The Challenge

Kenya has made impressive progress in reducing the under-five and infant (< 1 year) mortality rates over the last decade. However, despite the strong political will and an enabling policy environment with commitment from the Kenyan government on universal health coverage, as outlined in Kenya’s Vision 2030 and the Kenya Health Policy (2012-2030), the achievement of targets is still elusive. For example, only 44 percent of women delivered in a health facility in 2008/09 nationally with 28 percent of the deliveries being conducted by traditional birth attendants and 21 percent by relatives. Not surprisingly, both the maternal mortality ratio and neonatal mortality rates remain unacceptably high at 400 maternal deaths per 100,000 live births and 31 neonatal deaths per 1000 births. The major cause of maternal death is post-partum haemorrhage accounting for 34 percent of all maternal deaths, sepsis accounts for 9 percent of maternal deaths and hypertensive disorders contributing 19 percent.

On June 1, 2013, the Government of Kenya took action to address this problem by initiating a policy of free maternity services in all public facilities. This would help all expectant mothers access maternal care and would also help reduce maternal deaths. By July, the Director of Public Health and Sanitation estimated a 10 percent increase in deliveries across the country, with increases of 50 percent in certain counties. In some facilities, these numbers have been even higher. According to representatives of Kenyatta National Hospital (KNH), within a month the number of pregnant women seeking maternal care had increased by 100 percent.In addition, Ksh 60 billion was allotted to county governments providing for new institutional frameworks and management arrangements in which the counties are responsible for community health services, primary care services and county referral services; thus creating an immediate need to support the newly-established county health management systems and structures to manage health service delivery.

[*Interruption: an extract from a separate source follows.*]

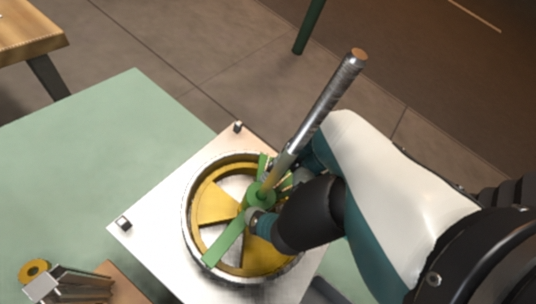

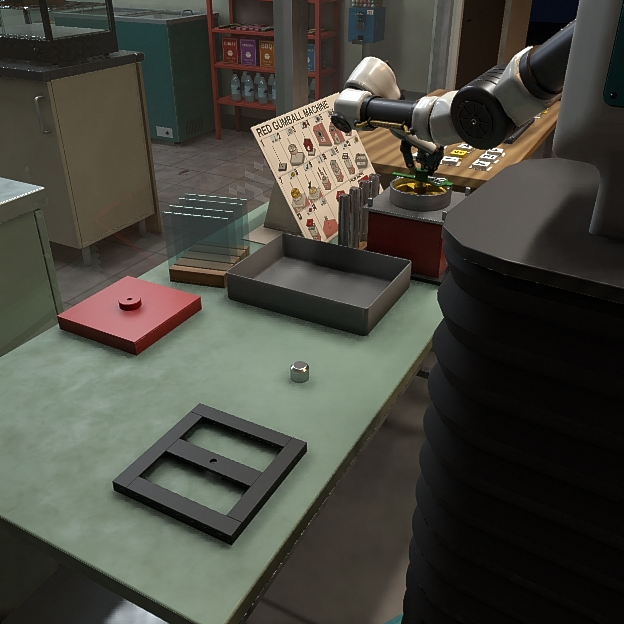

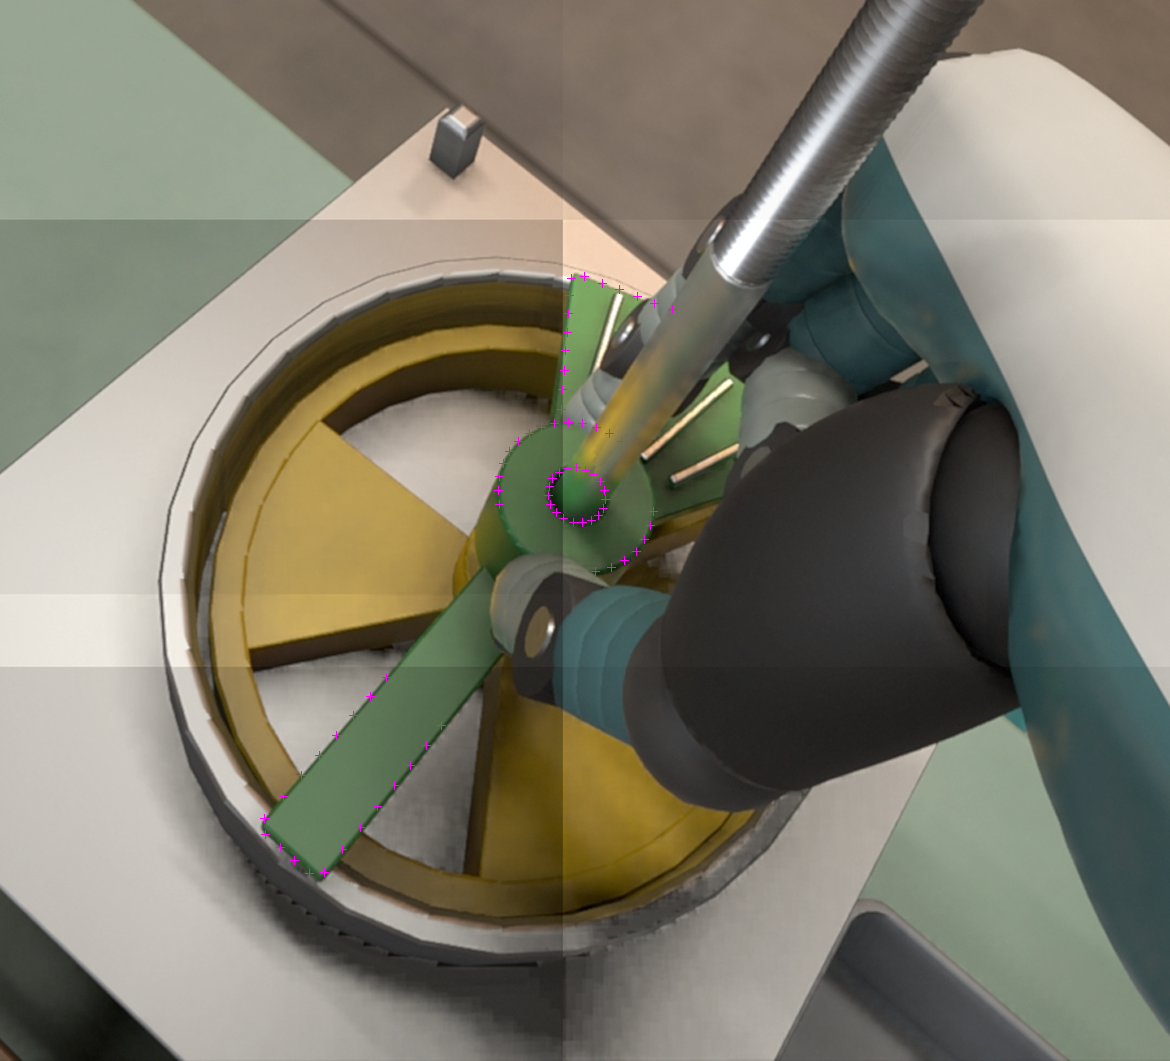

Inequity by location (rural/urban) and by wealth status is particularly clear where delivery occurs and whether a skilled birth attendant is present. 63 percent of births in rural areas occur at home in contrast to 25 percent in urban areas. The most common reason for this is the distance from a health facility and lack of transport. Not surprisingly, only approximately 20 percent of the poorest quintile of women will have a skilled birth attendant at delivery in contrast to approximately 80 percent of the richest quintile of women. In fact, the Kenya Health Sector Strategic & Investment Plan (2012-2018) also estimates that current staff levels meet only 17 percent of minimum requirements needed for effective operation of the health system. Women who do not have access to a skilled birth attendant are often assisted by a traditional birth attendant, untrained relatives or friends. The poor quality of service in facilities is also well-known among potential patients and acts as a significant deterrent to engaging with the public health system. For example, women in North Eastern cited the poor quality of service and lack of female providers as some of the key barriers preventing them from delivering in health facilities, more so than cost of delivery.